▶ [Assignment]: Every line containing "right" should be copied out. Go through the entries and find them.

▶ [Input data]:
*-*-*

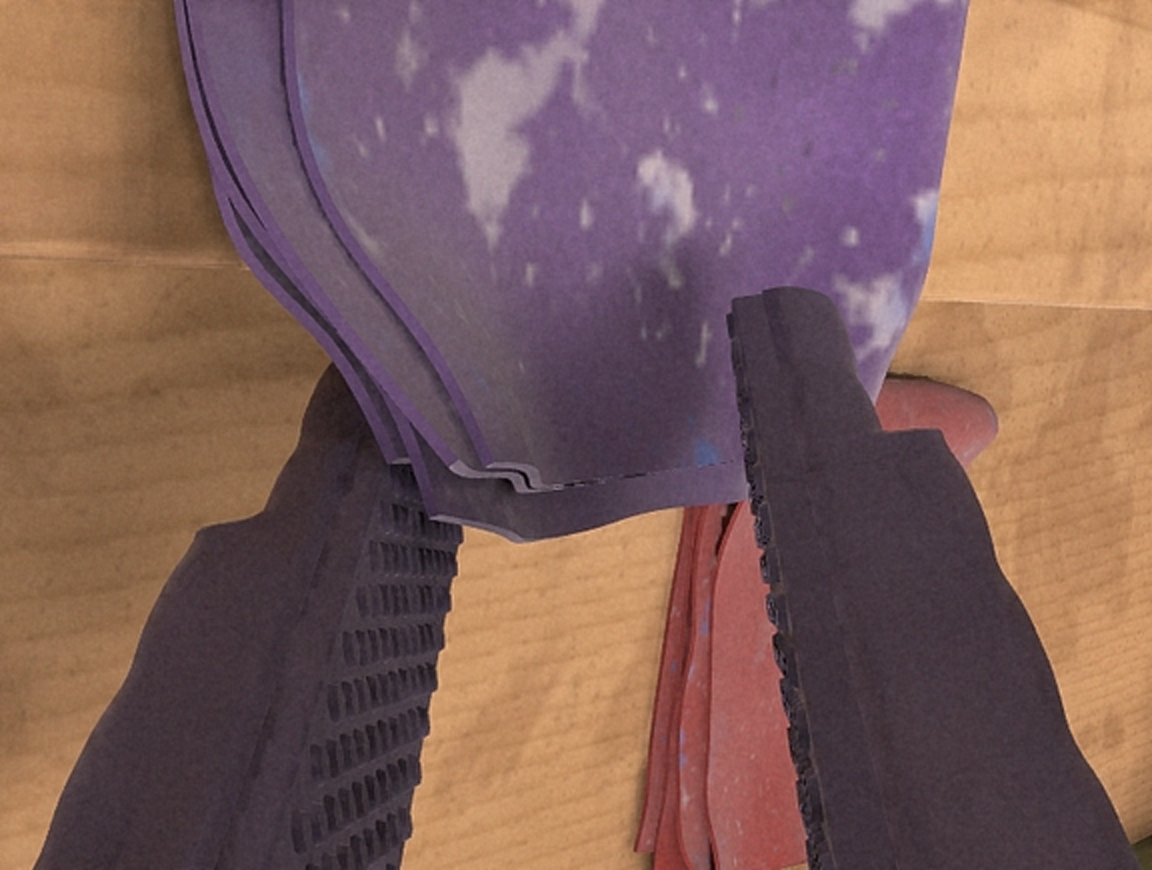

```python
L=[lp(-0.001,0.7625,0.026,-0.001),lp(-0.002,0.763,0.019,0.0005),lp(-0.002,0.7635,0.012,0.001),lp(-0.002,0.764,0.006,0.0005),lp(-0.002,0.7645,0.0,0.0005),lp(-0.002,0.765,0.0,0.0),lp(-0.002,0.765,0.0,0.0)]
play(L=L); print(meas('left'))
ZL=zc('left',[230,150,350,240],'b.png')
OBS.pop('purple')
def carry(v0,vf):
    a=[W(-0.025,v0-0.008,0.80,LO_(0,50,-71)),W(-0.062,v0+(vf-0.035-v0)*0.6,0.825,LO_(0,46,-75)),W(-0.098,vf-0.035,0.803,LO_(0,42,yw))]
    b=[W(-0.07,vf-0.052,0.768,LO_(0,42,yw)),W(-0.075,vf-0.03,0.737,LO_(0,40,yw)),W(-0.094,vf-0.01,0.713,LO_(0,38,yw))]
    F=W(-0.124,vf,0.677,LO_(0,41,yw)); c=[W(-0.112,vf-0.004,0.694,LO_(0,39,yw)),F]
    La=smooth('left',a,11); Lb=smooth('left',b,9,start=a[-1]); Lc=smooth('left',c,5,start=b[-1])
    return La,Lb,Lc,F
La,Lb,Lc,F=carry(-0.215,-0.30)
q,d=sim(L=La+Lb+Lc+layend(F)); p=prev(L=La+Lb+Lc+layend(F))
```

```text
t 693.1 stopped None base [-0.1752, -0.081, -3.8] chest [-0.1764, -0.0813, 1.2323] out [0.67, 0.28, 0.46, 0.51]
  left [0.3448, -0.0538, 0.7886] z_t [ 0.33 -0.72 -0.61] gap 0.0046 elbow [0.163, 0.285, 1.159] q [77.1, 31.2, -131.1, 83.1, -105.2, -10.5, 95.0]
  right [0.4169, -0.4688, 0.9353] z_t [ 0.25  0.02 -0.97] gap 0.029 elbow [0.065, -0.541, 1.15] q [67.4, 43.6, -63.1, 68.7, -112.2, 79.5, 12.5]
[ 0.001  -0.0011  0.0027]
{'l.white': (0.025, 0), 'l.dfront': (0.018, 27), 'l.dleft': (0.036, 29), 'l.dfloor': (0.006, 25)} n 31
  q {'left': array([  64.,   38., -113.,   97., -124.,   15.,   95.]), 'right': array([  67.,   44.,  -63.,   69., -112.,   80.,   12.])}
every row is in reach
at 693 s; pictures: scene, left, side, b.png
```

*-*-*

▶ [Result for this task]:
  right [0.4169, -0.4688, 0.9353] z_t [ 0.25  0.02 -0.97] gap 0.029 elbow [0.065, -0.541, 1.15] q [67.4, 43.6, -63.1, 68.7, -112.2, 79.5, 12.5]
  q {'left': array([  64.,   38., -113.,   97., -124.,   15.,   95.]), 'right': array([  67.,   44.,  -63.,   69., -112.,   80.,   12.])}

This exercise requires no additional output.